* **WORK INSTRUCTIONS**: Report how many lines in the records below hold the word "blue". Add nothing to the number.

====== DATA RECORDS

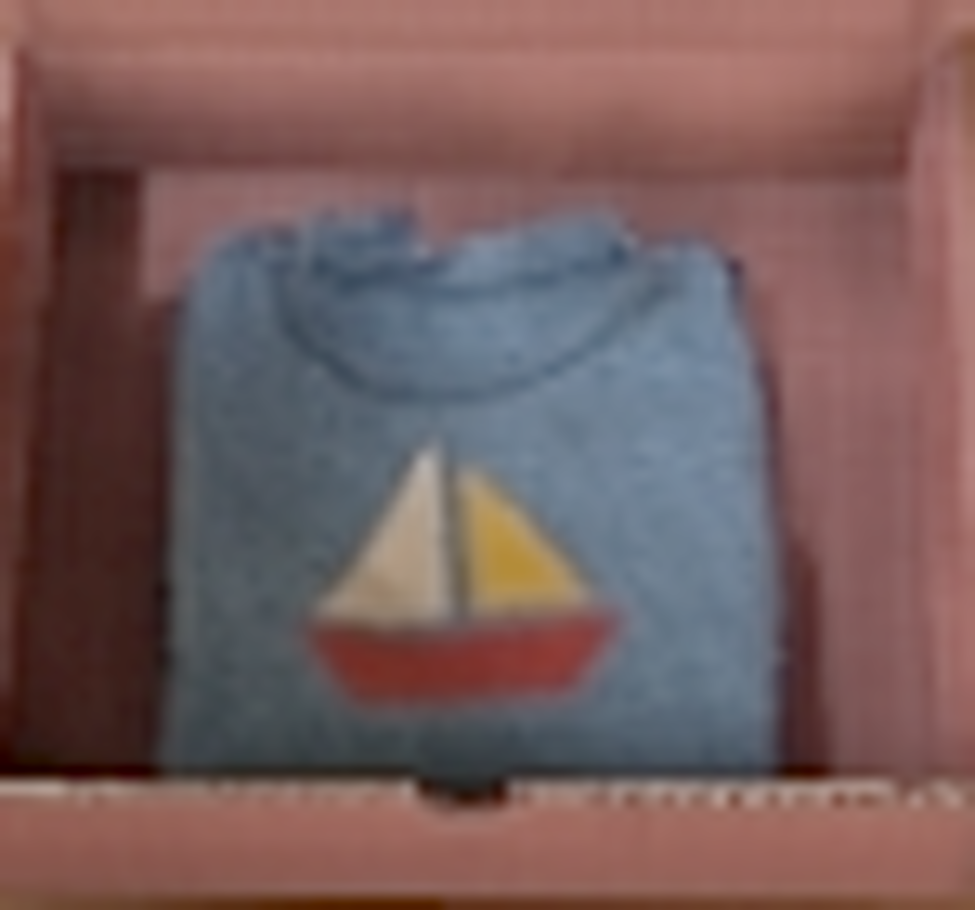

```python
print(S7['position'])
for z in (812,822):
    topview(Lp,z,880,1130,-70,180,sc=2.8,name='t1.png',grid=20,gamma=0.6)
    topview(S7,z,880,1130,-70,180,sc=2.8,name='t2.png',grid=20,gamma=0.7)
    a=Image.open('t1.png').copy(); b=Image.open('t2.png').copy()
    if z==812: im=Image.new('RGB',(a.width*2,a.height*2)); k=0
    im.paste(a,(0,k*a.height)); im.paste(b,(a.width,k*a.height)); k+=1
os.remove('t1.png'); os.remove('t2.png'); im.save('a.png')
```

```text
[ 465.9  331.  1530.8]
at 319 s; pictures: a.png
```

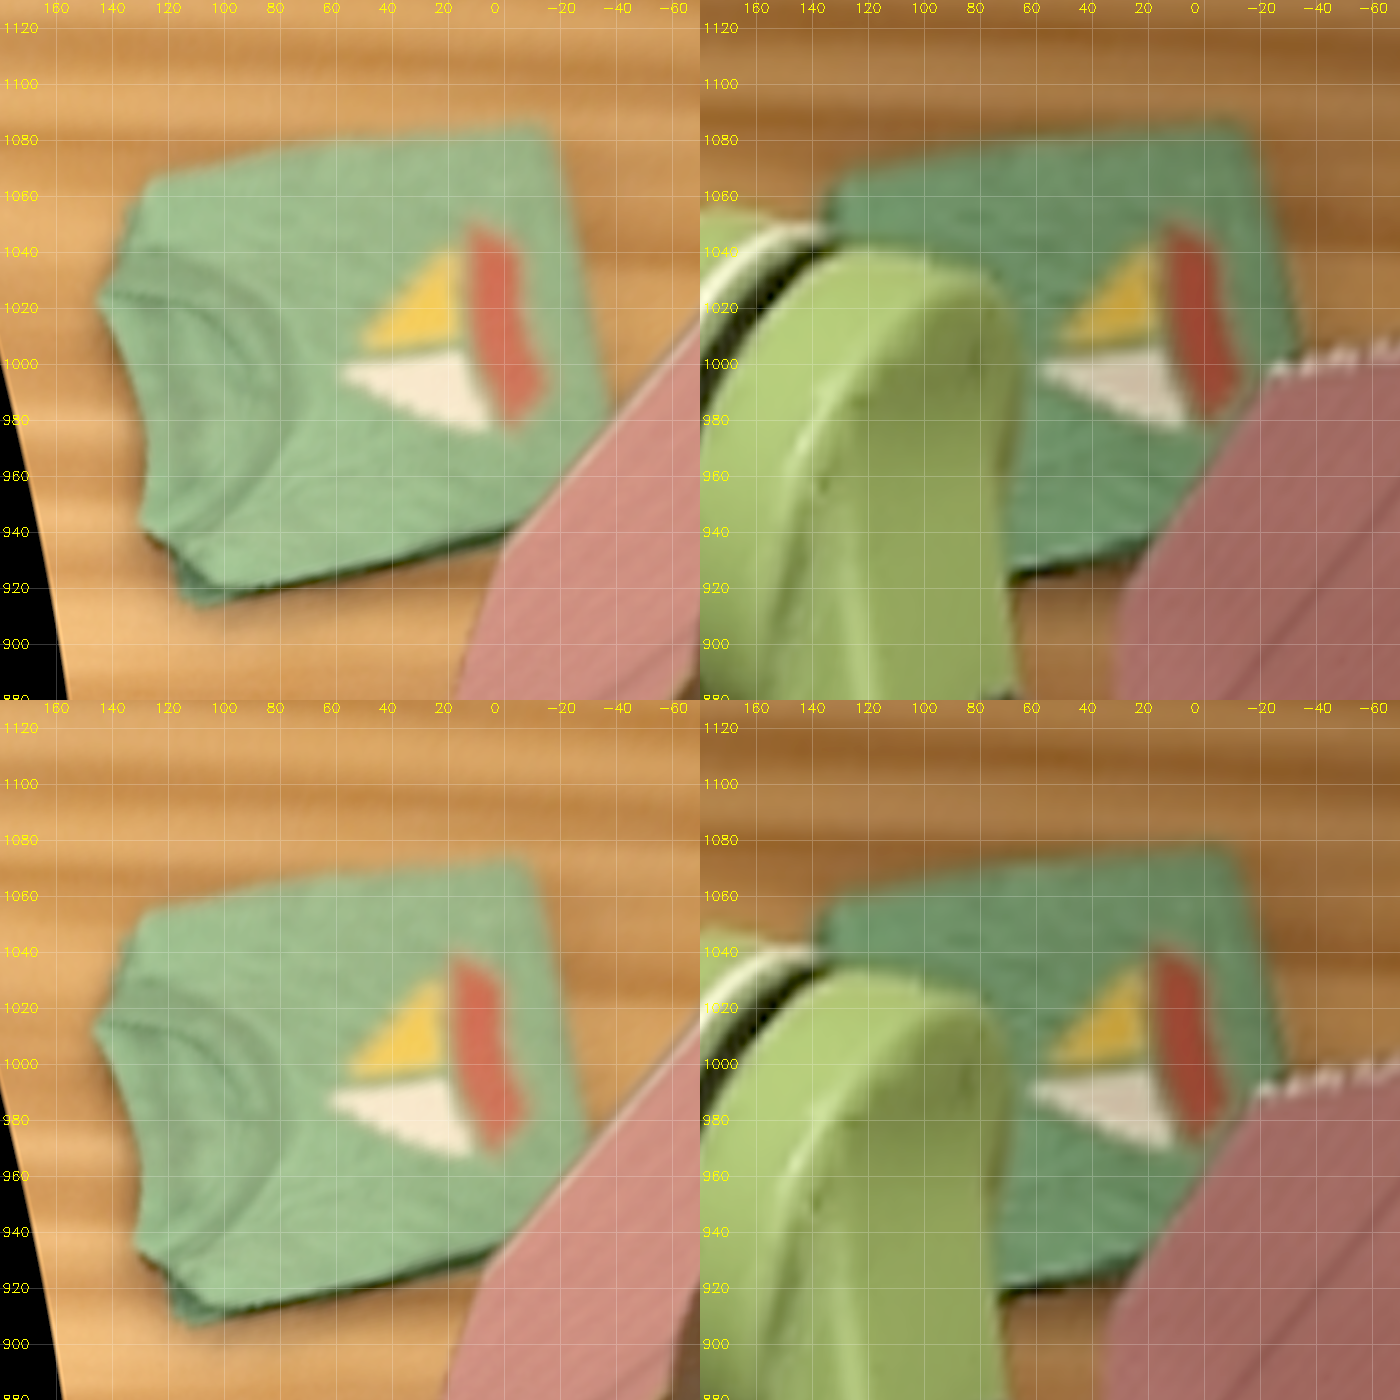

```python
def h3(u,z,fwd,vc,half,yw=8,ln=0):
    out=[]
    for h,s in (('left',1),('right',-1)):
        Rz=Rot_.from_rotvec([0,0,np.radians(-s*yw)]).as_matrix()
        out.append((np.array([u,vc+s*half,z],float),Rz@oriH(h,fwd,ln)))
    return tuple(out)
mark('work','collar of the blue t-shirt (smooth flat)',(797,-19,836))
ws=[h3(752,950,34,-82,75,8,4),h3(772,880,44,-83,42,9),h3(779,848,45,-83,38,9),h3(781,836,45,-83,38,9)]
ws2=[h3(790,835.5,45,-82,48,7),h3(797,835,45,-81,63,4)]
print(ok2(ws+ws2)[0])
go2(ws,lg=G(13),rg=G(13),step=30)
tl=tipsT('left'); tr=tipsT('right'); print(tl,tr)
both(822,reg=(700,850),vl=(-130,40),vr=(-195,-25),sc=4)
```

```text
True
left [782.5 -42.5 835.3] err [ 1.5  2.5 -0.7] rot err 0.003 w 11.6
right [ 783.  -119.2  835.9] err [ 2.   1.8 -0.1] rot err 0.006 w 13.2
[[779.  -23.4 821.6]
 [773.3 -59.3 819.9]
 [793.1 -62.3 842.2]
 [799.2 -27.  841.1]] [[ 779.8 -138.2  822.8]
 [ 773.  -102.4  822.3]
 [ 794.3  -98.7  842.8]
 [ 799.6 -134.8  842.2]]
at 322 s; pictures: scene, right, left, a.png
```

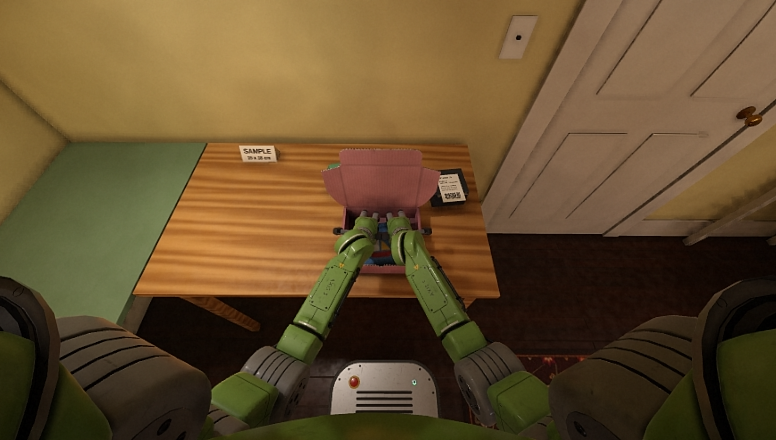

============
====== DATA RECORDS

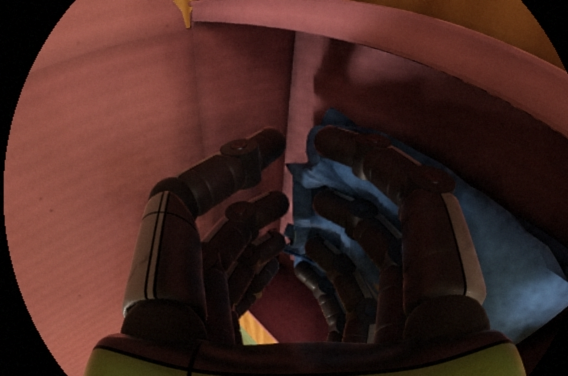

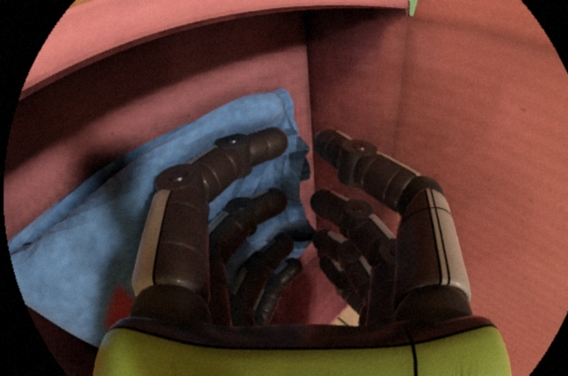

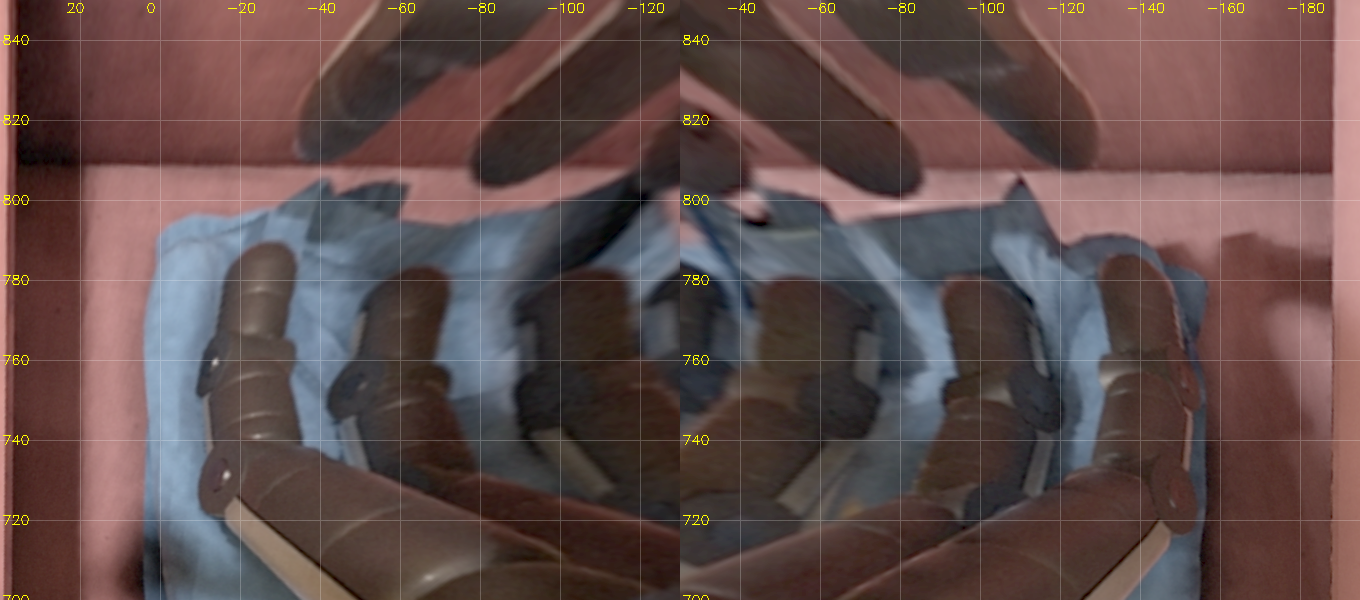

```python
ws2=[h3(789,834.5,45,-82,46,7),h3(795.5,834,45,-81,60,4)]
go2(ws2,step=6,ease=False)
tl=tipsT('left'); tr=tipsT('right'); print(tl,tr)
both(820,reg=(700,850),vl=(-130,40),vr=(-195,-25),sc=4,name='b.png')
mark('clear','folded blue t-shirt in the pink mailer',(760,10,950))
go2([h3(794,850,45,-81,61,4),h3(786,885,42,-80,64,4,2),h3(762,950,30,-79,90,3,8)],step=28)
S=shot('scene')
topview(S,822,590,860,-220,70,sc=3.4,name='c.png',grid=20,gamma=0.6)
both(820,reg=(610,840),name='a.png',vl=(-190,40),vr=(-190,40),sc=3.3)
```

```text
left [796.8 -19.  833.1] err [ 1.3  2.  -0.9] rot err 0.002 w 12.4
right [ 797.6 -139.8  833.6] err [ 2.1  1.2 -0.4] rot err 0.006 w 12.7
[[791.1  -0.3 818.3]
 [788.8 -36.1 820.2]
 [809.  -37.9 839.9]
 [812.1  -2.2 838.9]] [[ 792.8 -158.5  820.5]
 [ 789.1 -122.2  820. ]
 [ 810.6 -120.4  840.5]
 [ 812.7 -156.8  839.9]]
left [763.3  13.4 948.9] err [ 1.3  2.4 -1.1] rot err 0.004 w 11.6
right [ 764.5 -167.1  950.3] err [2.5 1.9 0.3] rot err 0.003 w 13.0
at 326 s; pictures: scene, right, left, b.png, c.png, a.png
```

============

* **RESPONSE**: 2